#2 Zinedine Zidane's tactics pay off, as do his substitutions
After insisting with a 4-3-3 formation in each of Real's three previous Champions League group stage games and having limited success, Zidane needed to shuffle the pack and it worked here.
Conte's adventurous 3-5-2 produces some beautiful football at times, but hasn't translated to wins against tough opposition regularly enough. They were 2-0 down inside 35 minutes on MD3 and despite recovering to equalise, lost 3-2 after Rodrygo's 80th-minute winner off the bench.
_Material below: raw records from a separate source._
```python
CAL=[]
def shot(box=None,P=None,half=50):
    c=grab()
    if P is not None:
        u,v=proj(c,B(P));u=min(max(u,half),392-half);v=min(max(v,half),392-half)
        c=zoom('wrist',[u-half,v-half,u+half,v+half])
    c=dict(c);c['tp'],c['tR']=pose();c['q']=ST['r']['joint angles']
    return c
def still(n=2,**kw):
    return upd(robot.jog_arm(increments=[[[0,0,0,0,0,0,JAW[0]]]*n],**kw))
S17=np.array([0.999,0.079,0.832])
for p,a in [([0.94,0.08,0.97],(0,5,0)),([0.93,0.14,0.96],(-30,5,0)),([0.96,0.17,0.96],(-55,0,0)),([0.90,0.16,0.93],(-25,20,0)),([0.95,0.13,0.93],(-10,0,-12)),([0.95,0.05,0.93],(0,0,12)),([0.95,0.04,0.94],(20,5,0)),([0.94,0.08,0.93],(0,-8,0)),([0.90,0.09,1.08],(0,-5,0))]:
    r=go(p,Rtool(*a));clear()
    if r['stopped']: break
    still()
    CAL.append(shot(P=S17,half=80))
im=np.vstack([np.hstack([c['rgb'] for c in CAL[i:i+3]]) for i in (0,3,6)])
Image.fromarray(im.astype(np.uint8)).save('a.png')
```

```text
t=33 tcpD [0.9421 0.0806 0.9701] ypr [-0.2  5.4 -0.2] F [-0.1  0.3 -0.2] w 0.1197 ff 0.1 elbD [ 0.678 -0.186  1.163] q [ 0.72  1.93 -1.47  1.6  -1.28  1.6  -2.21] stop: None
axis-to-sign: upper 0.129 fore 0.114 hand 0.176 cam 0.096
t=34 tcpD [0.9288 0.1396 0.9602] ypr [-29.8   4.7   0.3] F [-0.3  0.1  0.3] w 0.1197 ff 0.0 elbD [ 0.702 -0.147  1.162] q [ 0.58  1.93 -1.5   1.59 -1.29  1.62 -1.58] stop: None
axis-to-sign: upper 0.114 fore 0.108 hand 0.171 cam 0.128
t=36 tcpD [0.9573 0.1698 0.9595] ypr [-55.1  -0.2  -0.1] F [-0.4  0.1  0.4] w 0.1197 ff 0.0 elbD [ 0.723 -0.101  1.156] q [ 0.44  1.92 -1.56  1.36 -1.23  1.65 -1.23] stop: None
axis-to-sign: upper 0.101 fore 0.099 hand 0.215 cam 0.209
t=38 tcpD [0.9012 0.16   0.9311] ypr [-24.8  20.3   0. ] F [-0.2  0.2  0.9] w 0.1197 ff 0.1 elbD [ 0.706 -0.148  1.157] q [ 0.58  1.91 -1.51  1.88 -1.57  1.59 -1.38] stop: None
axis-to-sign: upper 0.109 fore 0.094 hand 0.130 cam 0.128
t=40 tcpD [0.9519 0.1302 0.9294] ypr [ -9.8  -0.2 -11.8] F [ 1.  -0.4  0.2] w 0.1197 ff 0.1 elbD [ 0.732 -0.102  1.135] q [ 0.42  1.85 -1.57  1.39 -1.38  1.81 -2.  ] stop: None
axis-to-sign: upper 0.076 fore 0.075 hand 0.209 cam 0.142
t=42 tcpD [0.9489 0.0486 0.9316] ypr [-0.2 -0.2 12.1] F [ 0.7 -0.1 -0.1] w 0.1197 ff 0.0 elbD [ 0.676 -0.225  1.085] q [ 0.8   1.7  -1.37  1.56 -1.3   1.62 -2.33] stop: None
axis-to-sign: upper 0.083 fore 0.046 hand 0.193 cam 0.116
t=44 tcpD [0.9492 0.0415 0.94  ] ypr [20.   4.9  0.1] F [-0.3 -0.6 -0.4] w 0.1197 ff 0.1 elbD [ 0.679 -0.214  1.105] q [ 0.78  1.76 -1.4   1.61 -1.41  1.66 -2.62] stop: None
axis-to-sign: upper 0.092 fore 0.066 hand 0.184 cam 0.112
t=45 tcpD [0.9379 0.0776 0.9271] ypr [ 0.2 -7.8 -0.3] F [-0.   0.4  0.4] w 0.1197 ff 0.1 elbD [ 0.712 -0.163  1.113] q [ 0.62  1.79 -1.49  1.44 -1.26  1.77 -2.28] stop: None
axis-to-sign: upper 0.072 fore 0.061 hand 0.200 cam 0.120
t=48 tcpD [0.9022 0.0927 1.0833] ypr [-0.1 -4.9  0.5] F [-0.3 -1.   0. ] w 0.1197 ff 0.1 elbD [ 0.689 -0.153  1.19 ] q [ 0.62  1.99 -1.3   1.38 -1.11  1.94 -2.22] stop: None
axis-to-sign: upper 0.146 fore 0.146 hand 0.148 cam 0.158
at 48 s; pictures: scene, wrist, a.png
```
The Brazilian teenager played a pivotal role off the bench soon after being called upon by Zidane, who could sense that ten-man Inter were starting to rally with increasing confidence. They had a penalty appeal denied, and Lucas Vazquez made a last-ditch defensive intervention before Thibaut Courtois was called into action as substitute Ivan Perisic lurked dangerously.
Zidane's double change proved the ultimate sucker punch, as Toni Kroos' clever reverse pass into an overlapping Vazquez helped tee up Rodrygo at the far post. Although replays showed his sliced close-range effort took a deflection off the retreating Hakimi, Real survived a period of sustained pressure before doubling their advantage in a match of fine margins - red card or otherwise.
Casemiro's inclusion, in place of Odegaard, provided more defensive solidity in midfield alongside the Kroos-Modric duo who impressed as they so often do. He had more touches (55) and completed passes (49, 98% success) in 30-odd minutes than Odegaard in 60, without doing much defending either. The game was over.
#1 Antonio Conte and his players have it all to do
Inter's four-match winless run came to an end, and this latest display will leave plenty of questions at Conte's door in Milan.
They face an away trip to second-placed Sassuolo on Saturday and cannot afford to drop points in their final two Champions League group games. For the third season running, they've flattered to deceive among Europe's elite and it seems they'll face a scrap with Shakhtar for third place.
It's not where they expected to be just three months ago, after scoring first but ultimately losing 3-2 to Sevilla in last season's Europa League Final. They finished second in Serie A - their highest finish since 2010-11 - just a point behind Juventus and were expected to start strong this term.
Instead, their rivals Milan have started brilliantly while they lag behind across all fronts. The next six weeks of the campaign will prove decisive as far as their high aspirations are concerned.
Lukaku's comments at the weekend were impactful because it's true - despite spending more than £450m over the past four seasons, they're no closer to bridging the gap than other rivals who've invested more wisely.
Conte is a perfectionist who has won multiple honours elsewhere and will take perspective from this defeat, but how long before the pressure on him intensifies?